Using the parameters at each sample point, a distribution of the dispersion curves was also produced, and is shown in Fig. 4, along with the observation points taken from the [\( \omega \hbox {-}k \)] image data. An initial observation is of the dissimilarity of the \(S_0\) mode curves and their representation in the image data. In both cases, wavenumber is calculated to be higher for all samples drawn. For dispersion curves of unidirectional fibre-composite materials, the \(A_0\) mode is mostly sensitive to the \(C_{11}\), \(C_{55}\) at 0\(^\circ \), and additionally the \(C_{13}\) and \(C_{33}\) parameters at 90\(^\circ \) [18]. As the distributions are only sampled based on observations of the \(A_0\) mode, it will only be influenced by those to which the curves are sensitive.

Table 1. Calculated mean (first statistical mode) and standard deviation (STD) taken from fitting a kernel density estimate to the samples from the posterior for each parameter.
Fig. 4.
figure 4

Distribution of generated curves for each sample taken for propagation angles of (a) 0\(^\circ \) and (b) 90\(^\circ \). The blue curves show the distribution of the \(A_0\) mode and red curves show the distribution of the \(S_0\) mode.

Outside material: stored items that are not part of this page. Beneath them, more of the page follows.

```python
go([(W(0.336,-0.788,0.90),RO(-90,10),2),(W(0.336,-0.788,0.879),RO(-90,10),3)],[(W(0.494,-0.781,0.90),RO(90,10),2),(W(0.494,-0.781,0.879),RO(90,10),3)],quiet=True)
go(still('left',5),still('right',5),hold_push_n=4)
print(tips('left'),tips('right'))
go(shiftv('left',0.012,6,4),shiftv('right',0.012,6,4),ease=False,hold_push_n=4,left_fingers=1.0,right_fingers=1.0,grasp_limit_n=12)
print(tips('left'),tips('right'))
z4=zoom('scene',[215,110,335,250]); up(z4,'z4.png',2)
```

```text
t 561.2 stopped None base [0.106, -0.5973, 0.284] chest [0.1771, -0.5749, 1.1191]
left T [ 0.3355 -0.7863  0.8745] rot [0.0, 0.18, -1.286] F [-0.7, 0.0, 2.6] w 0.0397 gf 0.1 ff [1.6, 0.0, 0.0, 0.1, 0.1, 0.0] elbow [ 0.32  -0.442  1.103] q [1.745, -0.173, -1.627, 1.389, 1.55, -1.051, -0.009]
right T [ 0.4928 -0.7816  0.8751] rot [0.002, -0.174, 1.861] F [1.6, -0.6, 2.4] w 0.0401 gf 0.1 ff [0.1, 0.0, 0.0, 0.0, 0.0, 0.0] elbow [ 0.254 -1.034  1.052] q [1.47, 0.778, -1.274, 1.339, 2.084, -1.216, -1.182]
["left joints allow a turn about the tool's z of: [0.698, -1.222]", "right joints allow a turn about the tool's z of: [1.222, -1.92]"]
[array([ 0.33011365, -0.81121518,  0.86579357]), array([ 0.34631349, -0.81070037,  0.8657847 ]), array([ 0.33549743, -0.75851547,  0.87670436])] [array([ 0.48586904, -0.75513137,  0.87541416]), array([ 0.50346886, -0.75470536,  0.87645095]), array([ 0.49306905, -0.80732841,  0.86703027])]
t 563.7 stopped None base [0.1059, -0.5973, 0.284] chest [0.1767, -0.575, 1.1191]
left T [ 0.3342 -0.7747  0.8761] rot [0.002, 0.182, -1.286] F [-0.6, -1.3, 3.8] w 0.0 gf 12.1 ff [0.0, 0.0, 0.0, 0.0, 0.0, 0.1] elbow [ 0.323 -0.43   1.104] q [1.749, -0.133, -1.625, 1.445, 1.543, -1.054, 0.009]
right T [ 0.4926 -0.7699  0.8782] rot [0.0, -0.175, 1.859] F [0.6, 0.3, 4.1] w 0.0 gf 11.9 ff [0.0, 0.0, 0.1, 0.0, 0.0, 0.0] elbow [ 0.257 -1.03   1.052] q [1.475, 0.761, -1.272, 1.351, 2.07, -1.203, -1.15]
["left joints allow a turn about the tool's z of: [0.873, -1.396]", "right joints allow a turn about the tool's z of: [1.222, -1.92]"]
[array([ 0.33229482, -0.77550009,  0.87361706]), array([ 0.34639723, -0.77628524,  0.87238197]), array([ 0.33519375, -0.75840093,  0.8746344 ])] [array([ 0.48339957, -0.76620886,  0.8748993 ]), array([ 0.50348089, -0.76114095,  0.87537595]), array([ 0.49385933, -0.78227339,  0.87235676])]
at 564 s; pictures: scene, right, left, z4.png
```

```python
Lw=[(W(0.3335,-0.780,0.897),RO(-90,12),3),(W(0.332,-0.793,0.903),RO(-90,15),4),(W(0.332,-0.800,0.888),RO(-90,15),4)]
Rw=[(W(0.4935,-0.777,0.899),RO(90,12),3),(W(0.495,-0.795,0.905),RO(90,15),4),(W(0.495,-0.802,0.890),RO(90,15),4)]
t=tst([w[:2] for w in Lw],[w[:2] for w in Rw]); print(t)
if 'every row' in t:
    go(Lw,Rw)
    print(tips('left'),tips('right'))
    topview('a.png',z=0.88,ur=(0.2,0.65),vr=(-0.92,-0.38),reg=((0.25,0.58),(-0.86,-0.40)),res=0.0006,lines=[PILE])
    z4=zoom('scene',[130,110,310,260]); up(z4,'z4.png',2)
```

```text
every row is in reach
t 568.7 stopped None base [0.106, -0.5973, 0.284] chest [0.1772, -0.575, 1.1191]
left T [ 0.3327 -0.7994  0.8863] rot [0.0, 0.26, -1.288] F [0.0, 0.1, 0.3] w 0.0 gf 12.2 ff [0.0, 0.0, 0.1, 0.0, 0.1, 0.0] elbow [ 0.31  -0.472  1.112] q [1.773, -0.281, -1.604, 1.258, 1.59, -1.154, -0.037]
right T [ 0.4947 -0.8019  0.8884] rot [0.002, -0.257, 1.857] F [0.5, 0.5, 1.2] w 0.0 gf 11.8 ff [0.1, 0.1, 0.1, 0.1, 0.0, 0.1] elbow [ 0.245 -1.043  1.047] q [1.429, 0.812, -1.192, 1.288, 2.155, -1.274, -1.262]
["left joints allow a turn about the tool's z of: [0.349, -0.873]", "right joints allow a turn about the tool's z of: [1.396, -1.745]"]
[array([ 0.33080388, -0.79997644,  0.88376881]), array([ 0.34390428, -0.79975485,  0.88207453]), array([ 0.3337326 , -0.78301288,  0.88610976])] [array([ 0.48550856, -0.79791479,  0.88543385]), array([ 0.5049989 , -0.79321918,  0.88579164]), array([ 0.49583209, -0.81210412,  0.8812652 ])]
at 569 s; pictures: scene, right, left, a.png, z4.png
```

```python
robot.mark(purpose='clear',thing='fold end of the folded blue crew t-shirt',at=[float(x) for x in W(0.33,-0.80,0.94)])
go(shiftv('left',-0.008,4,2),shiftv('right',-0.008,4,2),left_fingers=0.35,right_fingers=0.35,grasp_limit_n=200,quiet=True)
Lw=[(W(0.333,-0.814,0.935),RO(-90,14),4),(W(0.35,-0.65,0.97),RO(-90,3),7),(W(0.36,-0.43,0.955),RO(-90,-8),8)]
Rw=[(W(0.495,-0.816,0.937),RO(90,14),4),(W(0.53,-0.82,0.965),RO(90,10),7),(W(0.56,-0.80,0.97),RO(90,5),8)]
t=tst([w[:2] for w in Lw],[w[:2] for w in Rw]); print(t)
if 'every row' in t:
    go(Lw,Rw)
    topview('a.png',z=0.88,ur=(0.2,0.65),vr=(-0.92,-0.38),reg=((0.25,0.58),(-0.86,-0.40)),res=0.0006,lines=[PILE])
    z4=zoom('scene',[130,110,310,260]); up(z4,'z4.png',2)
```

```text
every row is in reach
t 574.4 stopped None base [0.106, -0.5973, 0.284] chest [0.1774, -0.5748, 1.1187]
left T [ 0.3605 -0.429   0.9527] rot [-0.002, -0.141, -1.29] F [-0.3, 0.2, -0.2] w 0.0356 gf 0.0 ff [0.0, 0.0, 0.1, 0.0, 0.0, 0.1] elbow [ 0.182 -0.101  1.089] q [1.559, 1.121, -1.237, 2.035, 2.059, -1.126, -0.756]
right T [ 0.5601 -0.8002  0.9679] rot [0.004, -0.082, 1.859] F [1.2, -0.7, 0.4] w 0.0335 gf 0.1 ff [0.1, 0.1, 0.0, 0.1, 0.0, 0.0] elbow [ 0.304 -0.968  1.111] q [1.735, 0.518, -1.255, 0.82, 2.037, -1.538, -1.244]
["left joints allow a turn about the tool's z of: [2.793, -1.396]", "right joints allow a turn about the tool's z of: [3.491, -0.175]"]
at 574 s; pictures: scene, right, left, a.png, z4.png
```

The curves are overlaid on the image data taken from the 2DFT and the red dots indicate the points taken from the ridge selection algorithm which were used in the procedure as \(\{\hat{\omega },\hat{k}\}\).

For all samples drawn, the model for the dispersion curve of the \(A_0\) is very accurate and lies well within the measured observation points. An interesting note relates to the additional observation points at \(\omega > 2.5\) Mrad/s for the propagation angle of 0\(^\circ \). These additional points are likely the cause of the tighter distribution of curves for this propagation angles, and is likely to be a result of a clearer dispersion curve on the image data.

In this work, the dispersion curves are solved using an orthotropic model. For the objectives of the work here, the model provides accurate results based on comparison to the image data provided. It is important to note the restriction of the curves to the bandwidth available in the observations.

4 Conclusions and Further Work

A method has been presented here for determining the posterior distributions of elastic properties which govern dispersion curves for complex materials. The samples drawn from the procedure also give an indication of the joint distributions of the parameters and how they are correlated. The posterior distribution of the dispersion curves also shows that the method provides accurate modelling in the context of key properties for SHM strategies – such as group velocity. With implementation of the method, consideration of the bandwidth of the observed values is important. Although shown here in the context of determining dispersion curves for the fundamental Lamb wave modes, the method is readily expandable to become a full system-identification procedure. Further work will be done to expand this, by inclusion of the \(S_0\) mode as well as SH modes.